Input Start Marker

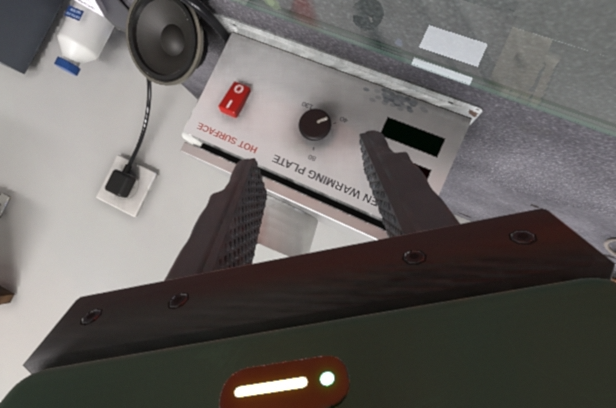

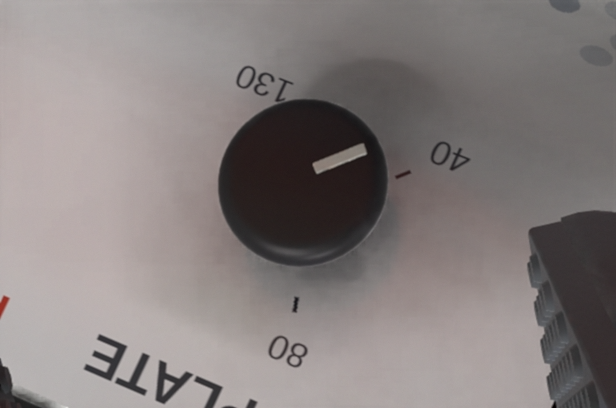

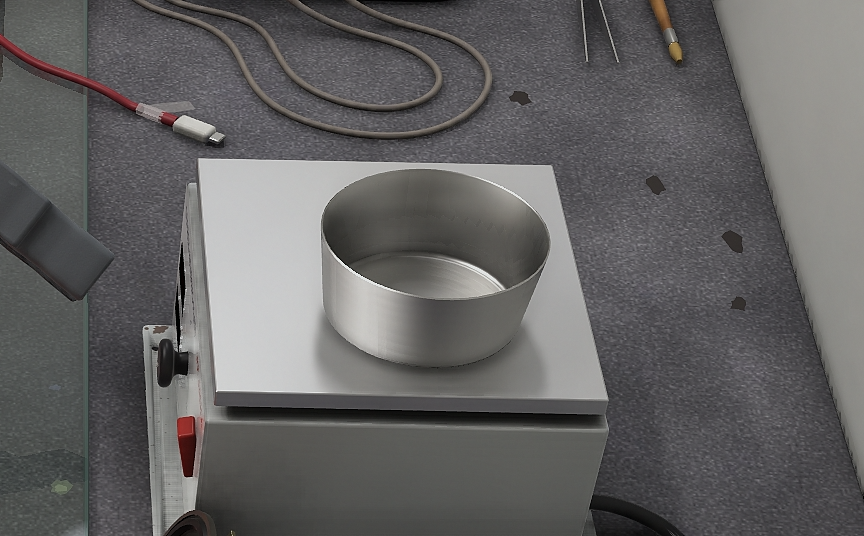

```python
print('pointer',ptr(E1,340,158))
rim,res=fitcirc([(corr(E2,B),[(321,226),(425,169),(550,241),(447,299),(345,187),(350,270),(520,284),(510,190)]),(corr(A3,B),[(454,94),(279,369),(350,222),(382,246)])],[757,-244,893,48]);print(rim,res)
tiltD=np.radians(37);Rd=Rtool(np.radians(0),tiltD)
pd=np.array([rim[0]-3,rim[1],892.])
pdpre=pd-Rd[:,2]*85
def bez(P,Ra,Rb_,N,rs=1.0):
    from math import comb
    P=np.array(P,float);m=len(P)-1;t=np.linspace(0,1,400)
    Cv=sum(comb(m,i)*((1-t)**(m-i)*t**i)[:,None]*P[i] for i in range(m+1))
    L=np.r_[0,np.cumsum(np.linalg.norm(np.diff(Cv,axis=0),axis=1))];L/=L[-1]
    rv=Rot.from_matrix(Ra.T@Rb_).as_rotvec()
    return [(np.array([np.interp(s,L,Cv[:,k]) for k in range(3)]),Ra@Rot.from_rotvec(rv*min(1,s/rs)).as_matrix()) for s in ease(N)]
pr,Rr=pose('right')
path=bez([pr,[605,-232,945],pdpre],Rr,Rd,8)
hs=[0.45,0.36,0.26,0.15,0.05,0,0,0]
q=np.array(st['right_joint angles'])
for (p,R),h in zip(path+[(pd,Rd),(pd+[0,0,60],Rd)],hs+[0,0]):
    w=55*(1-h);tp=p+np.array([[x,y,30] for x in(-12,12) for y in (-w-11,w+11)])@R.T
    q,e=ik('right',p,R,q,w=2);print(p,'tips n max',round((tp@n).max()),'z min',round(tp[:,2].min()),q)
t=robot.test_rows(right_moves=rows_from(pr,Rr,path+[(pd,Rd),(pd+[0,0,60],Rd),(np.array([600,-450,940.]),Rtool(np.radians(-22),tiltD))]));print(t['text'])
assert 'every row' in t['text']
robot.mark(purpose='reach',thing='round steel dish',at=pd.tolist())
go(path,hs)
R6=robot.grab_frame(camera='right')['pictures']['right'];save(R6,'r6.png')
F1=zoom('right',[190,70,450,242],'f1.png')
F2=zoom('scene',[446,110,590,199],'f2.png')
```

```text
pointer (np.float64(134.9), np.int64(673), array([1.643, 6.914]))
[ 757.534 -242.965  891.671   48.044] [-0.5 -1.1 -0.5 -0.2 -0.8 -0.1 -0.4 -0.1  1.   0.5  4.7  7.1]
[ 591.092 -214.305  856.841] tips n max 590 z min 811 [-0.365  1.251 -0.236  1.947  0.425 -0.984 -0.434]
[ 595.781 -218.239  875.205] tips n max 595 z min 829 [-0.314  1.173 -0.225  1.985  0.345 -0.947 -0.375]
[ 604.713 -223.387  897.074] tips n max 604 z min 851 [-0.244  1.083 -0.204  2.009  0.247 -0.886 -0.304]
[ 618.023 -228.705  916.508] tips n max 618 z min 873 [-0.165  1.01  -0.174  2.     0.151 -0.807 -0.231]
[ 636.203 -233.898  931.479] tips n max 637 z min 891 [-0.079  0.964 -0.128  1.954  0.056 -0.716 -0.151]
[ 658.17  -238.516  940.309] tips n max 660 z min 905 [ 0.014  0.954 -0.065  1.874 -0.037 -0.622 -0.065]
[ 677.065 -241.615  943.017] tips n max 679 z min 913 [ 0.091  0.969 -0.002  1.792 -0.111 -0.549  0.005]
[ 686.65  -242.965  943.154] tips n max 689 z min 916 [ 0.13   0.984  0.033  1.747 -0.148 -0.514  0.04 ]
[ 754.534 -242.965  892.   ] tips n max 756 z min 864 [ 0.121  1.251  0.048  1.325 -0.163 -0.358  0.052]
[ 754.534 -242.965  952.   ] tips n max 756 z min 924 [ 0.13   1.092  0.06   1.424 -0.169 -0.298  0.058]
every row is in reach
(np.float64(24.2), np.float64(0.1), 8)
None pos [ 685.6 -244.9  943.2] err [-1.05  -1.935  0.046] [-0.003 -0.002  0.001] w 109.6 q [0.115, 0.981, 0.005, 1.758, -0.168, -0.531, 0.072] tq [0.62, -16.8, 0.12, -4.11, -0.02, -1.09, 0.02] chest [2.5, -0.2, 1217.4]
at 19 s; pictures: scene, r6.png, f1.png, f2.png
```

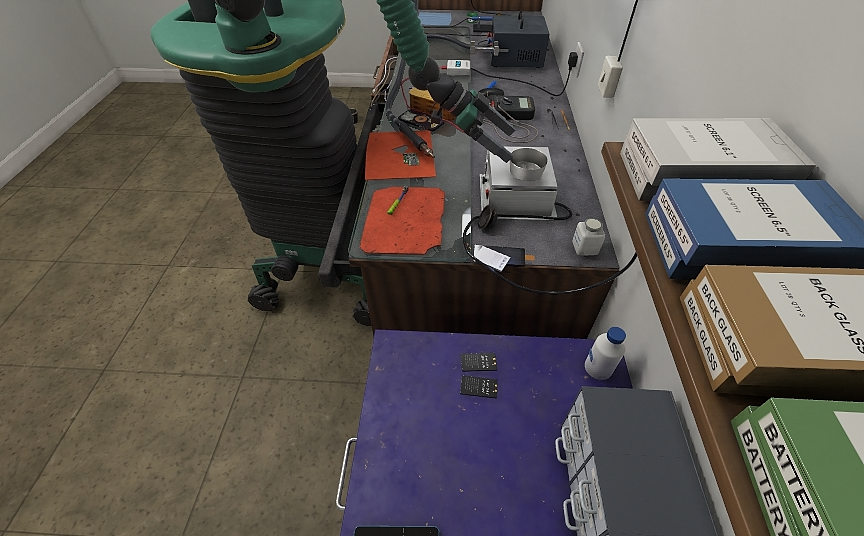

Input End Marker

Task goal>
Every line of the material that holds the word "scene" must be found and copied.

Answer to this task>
F2=zoom('scene',[446,110,590,199],'f2.png')
at 19 s; pictures: scene, r6.png, f1.png, f2.png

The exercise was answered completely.